Sotto il (nuovo) segno di Winx: Fate – The Winx Saga
Con Fate – The Winx Saga il catalogo Netflix si amplia con un nuovo prodotto, pubblicato il 22 gennaio 2021. A 17 anni dalla loro prima apparizione, le Winx (ri)compaiono sullo schermo sotto una nuova luce, più cupa e tenebrosa.
Tra i molti reboot visti in questi anni (Charmed che giunge alla sua terza stagione per esempio) le fate di Alfea tornano in una veste decisamente più dark, complice forse anche la recente esperienza di Le terrificanti avventure di Sabrina (reboot anche questo), dal cui cast Abigail Cowen (lì Dorcas) trapassa in Fate nei panni di Bloom. Rispetto alla precedente versione animata, si verifica qualche taglio (addio Tecna) e qualche operazione sintetica (Alfea come unica scuola di fate e specialisti, il personaggio di Terra come “incrocio” tra Flora e Tecna) che servono quantomeno a dare una prima parvenza di novità all’interno di un prodotto che risulta, in vero, ancora acerbo.
Bloom è il centro focale di questi sei episodi. La scoperta per lei della magia e del suo destino è il motore della narrazione, primo squarcio su di un mondo nel quale i rapporti fra i vari personaggi sono ancora lineari, immersi in un clima di pericolo imminente, dove la minaccia dei Bruciati è solo il preludio di un non ancora ben chiaro male superiore. Un’alta tensione che esplode senza troppo rumore con la comparsa di Rosalind (Lesley Sharp), promessa forse di un miglioramento successivo, e (spoiler) la morte di Farah (Eve Best), primo momento di “maturità” della serie.

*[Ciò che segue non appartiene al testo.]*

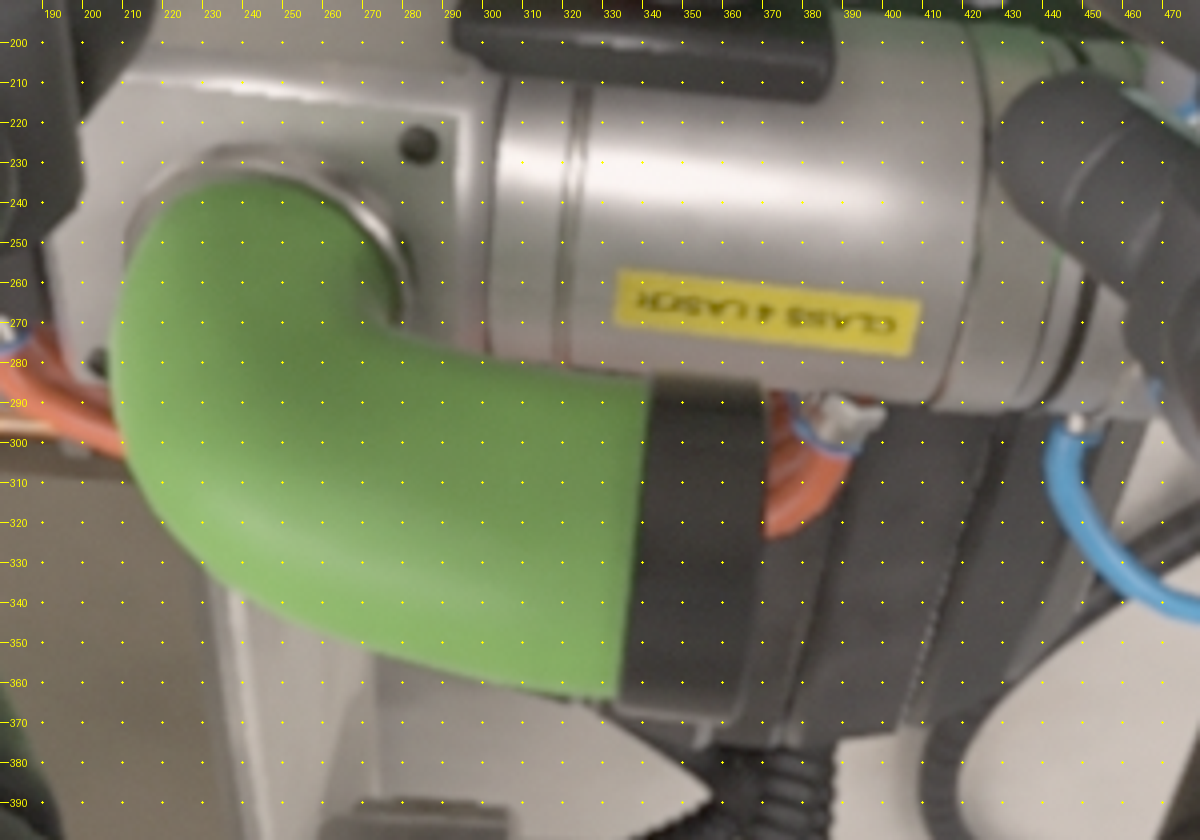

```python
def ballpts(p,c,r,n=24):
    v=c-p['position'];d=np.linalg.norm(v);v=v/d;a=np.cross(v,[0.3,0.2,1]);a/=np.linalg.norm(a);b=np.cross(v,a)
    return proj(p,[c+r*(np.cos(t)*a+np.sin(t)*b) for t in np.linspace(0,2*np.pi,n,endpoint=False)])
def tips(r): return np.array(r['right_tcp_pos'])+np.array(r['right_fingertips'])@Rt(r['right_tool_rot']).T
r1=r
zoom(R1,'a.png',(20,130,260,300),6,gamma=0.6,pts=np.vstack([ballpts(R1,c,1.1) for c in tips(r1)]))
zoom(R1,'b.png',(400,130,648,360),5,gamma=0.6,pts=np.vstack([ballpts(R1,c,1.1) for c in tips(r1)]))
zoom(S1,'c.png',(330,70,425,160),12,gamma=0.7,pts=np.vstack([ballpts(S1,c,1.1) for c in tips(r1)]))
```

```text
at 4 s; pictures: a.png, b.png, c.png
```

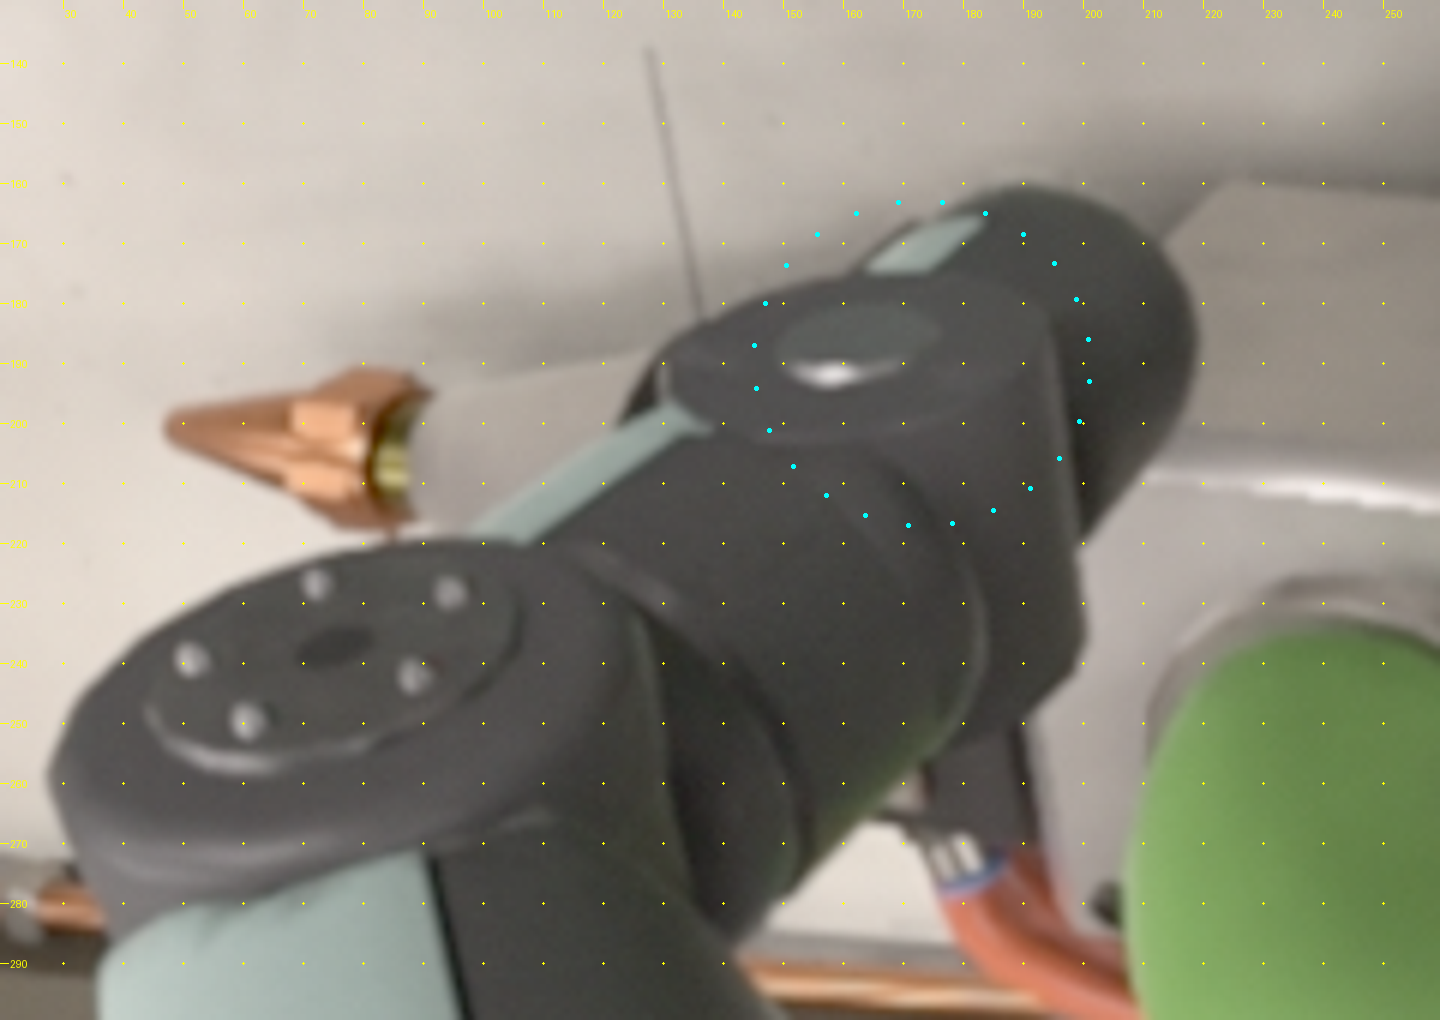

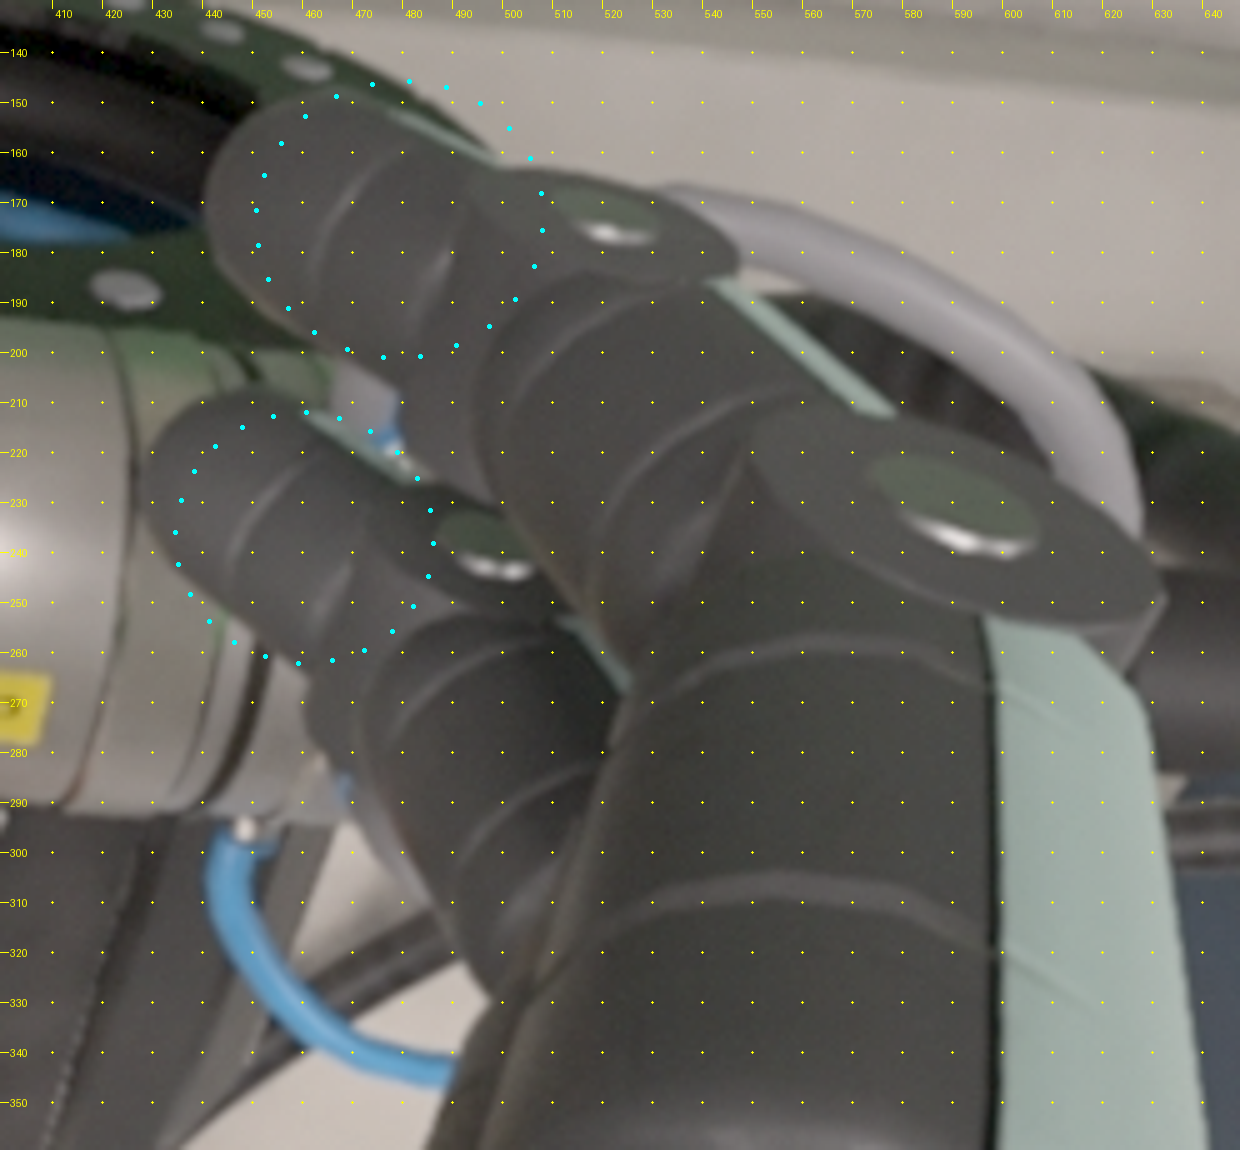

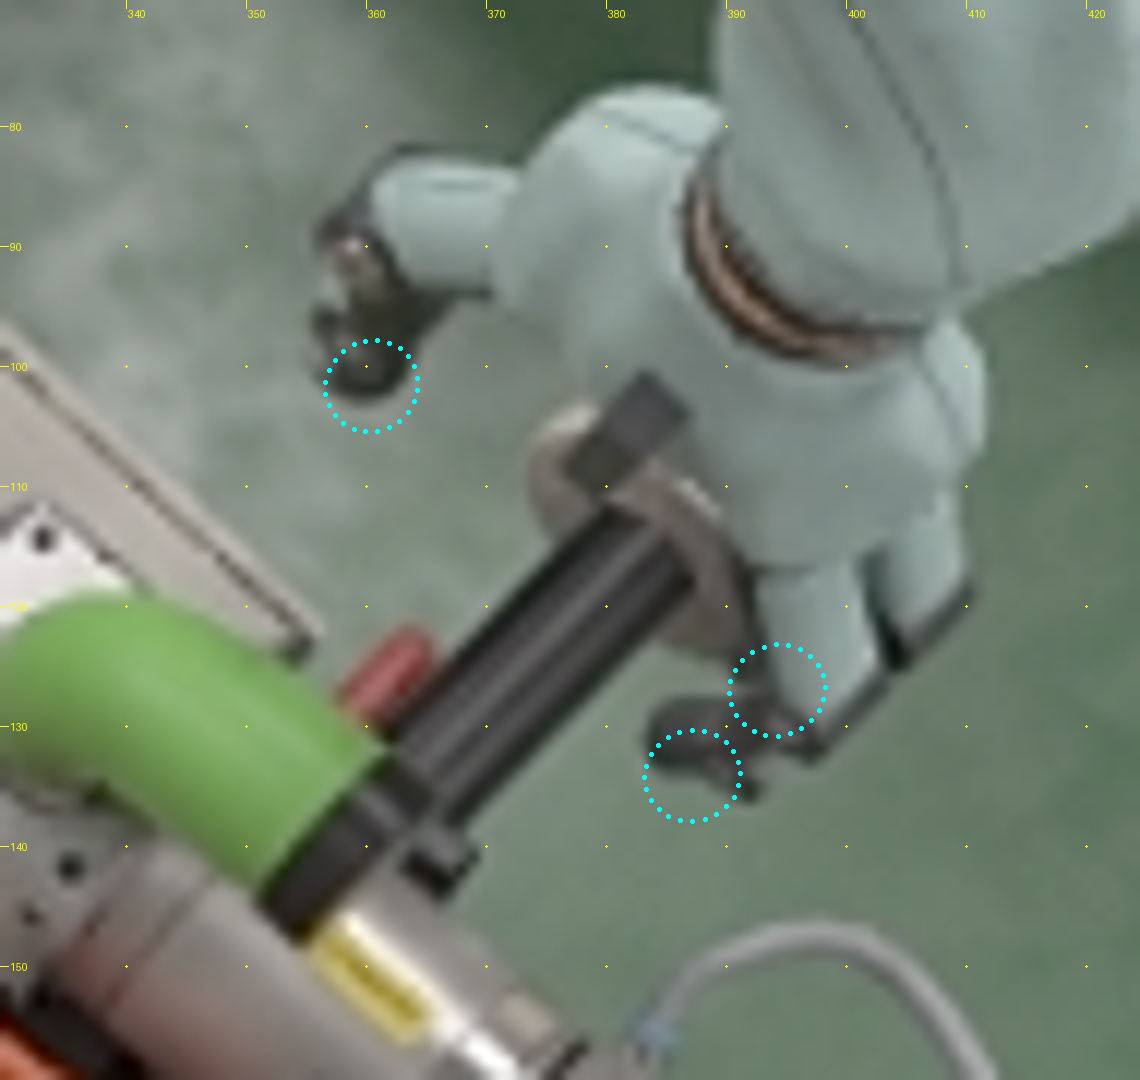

Su tutto si stende una patina teen che semplifica molto i dialoghi, banalizzandoli talvolta in una affrettata prova di retorica femminista, rendendo troppo prevedibili alcuni accadimenti, talvolta rappresentati in forma semplicistica e banale (Sam ferito dal Bruciato e aiutato da Musa, il rapporto tra Stella e la madre, la regina Luna). I tempi sono molto accelerati e la narrazione diventa estremamente sintetica in alcuni momenti: in pochi secondi, nell’ultimo episodio di questa prima stagione, Bloom si riappacifica con i genitori, che con sorprendente apertura mentale comprendono la natura sovrannaturale della figlia, che talaltro scoprono non essere loro, e decidono di ospitare in casa altre quattro fate.
Nondimeno, vale la pena vedere Fate. Ad Alfea, la fata non è più un personaggio declinato solo al femminile e lo specialista non è più un soggetto solo maschile, scelte che possono essere considerate pregevoli poiché superano, in maniera anche un po’ semplicistica, quell’eccessivo schematismo che ha caratterizzato la versione animata. C’è del potenziale. Non più un’immagine stereotipata del corpo femminile (è stata questa una delle note più critiche dirette alle Winx ai tempi della loro nascita), non più quell’eccessiva semplicità dell’ultima stagione animata, dove le fattezze dei protagonisti erano divenute estremamente infantili, ammorbidite da un disegno che ha messo in scena dei bambini e non dei soggetti vicini per immagine agli adolescenti. Punto di forza della serie sono gli effetti speciali, realizzati da FilmFX Ireland e Cinesite Studios (loro è la mano in Avengers: Infinity War e nei film della saga di Harry Potter). Il pubblico più cresciuto potrà poi trovare piacevoli alcuni ammiccamenti alla passata serie animata, dal nome di Beatrix (Sadie Soverall) che sintetizza il noto trio di streghe antagoniste, a quello di Farah, che è oggettivamente una versione abbreviata di Faragonda.
Si vuole fare tanto, ma il tempo è poco. Affinché queste Winx possano convincere a pieno, bisogna scavare più a fondo nella psiche dei personaggi, evitando un troppo facile patetismo: non tanto Stella che accidentalmente accieca l’amica, fatto questo che rappresenta uno dei pochi affondi nei pensieri di chi, per buona parte della serie, rimane un personaggio inerte, quanto, per esempio, la caratterizzazione di Sky (Danny Griffin) che, ad ora, si è limitato a sintetizzare in sé il prototipo dell’eroe in veste di santità.
Convivere tra riusciti prodotti del catalogo Netflix è la sfida che Fate – The Winx Saga deve superare. Giunto l’annuncio di una seconda stagione (qui) non resta che vedere quale piega prenderà la situazione. «I sei episodi della prima stagione hanno solo scalfito la superficie» ha affermato Brian Young, showrunner della produzione Netflix. Dietro questa superficie dovrà quindi rivelarsi quel potenziale non ancora ben espresso.